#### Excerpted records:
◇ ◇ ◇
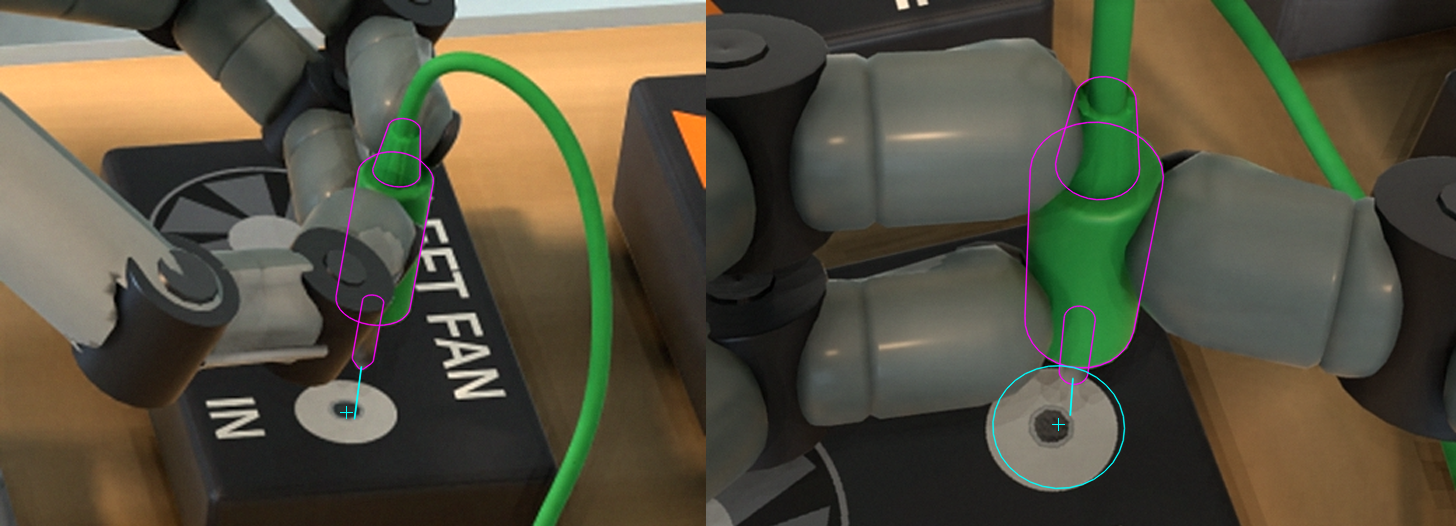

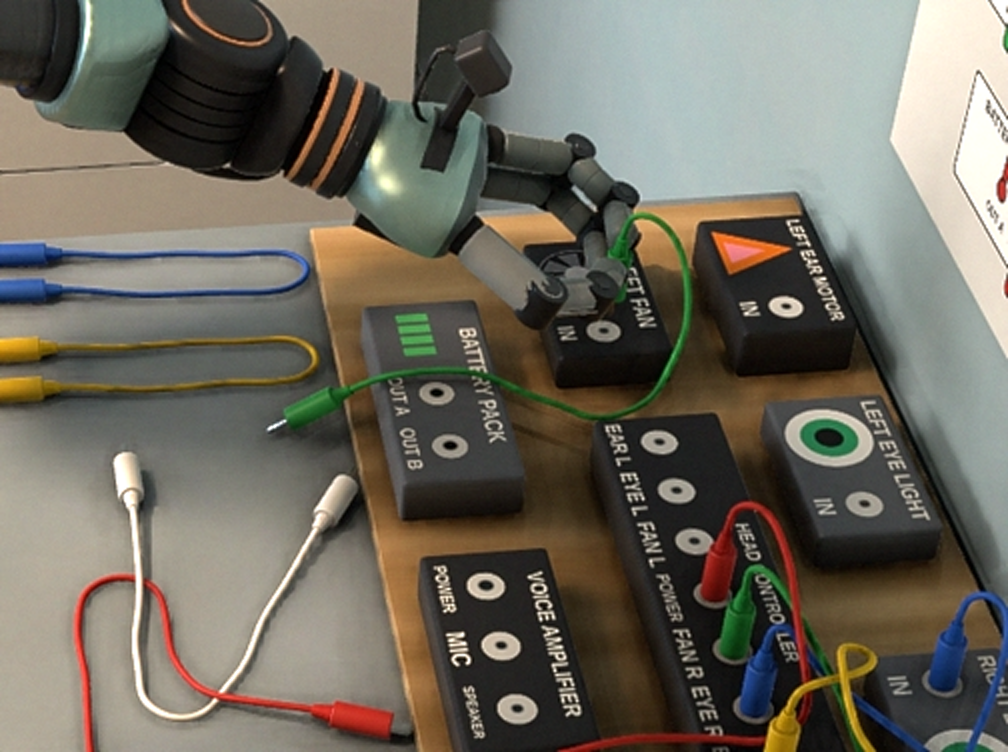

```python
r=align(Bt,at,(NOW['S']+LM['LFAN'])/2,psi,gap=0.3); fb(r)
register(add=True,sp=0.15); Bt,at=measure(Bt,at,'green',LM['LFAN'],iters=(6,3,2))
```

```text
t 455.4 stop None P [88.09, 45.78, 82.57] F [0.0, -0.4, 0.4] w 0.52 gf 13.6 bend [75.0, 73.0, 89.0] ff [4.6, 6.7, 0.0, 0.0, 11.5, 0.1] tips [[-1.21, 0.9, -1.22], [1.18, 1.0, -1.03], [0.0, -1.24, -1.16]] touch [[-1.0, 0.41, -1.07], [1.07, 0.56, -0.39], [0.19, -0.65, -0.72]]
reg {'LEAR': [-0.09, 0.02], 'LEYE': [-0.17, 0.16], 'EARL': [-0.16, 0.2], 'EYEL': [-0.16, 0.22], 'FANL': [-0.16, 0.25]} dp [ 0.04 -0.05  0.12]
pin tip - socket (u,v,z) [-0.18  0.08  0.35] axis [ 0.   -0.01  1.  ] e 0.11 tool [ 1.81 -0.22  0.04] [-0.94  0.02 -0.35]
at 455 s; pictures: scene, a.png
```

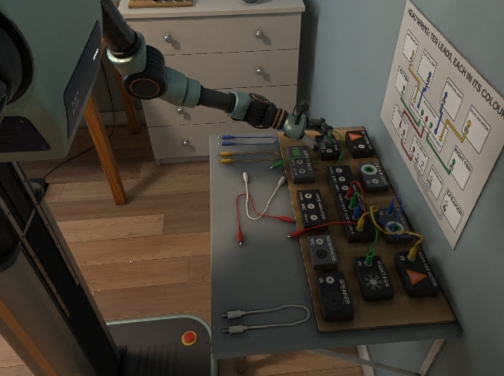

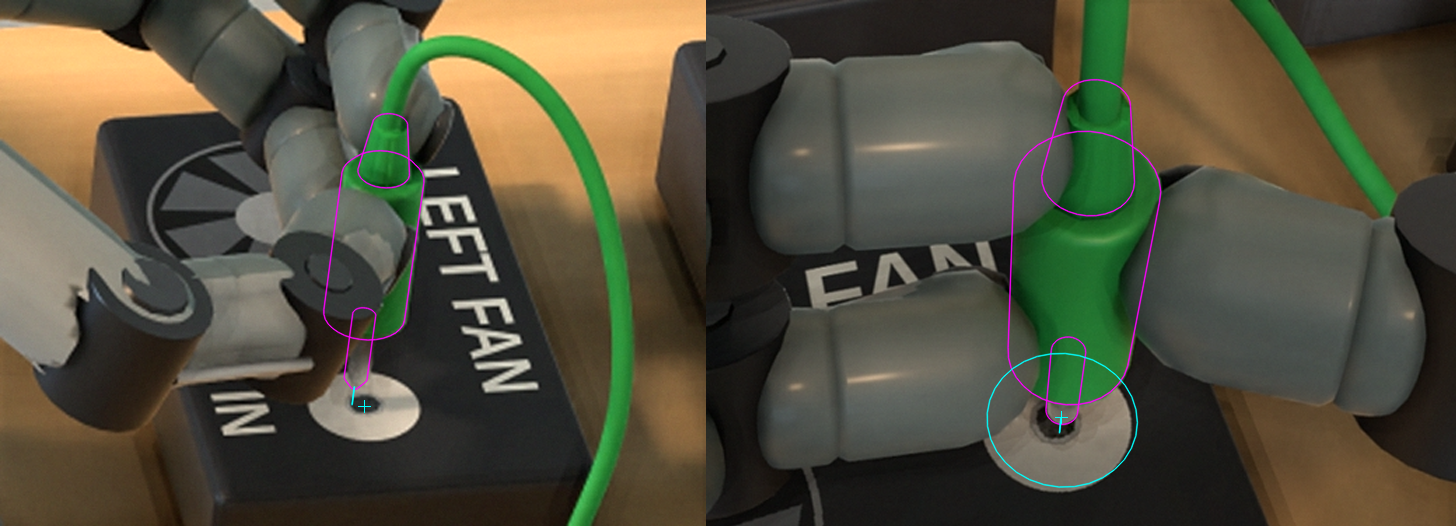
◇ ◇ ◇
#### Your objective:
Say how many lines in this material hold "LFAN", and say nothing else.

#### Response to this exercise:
2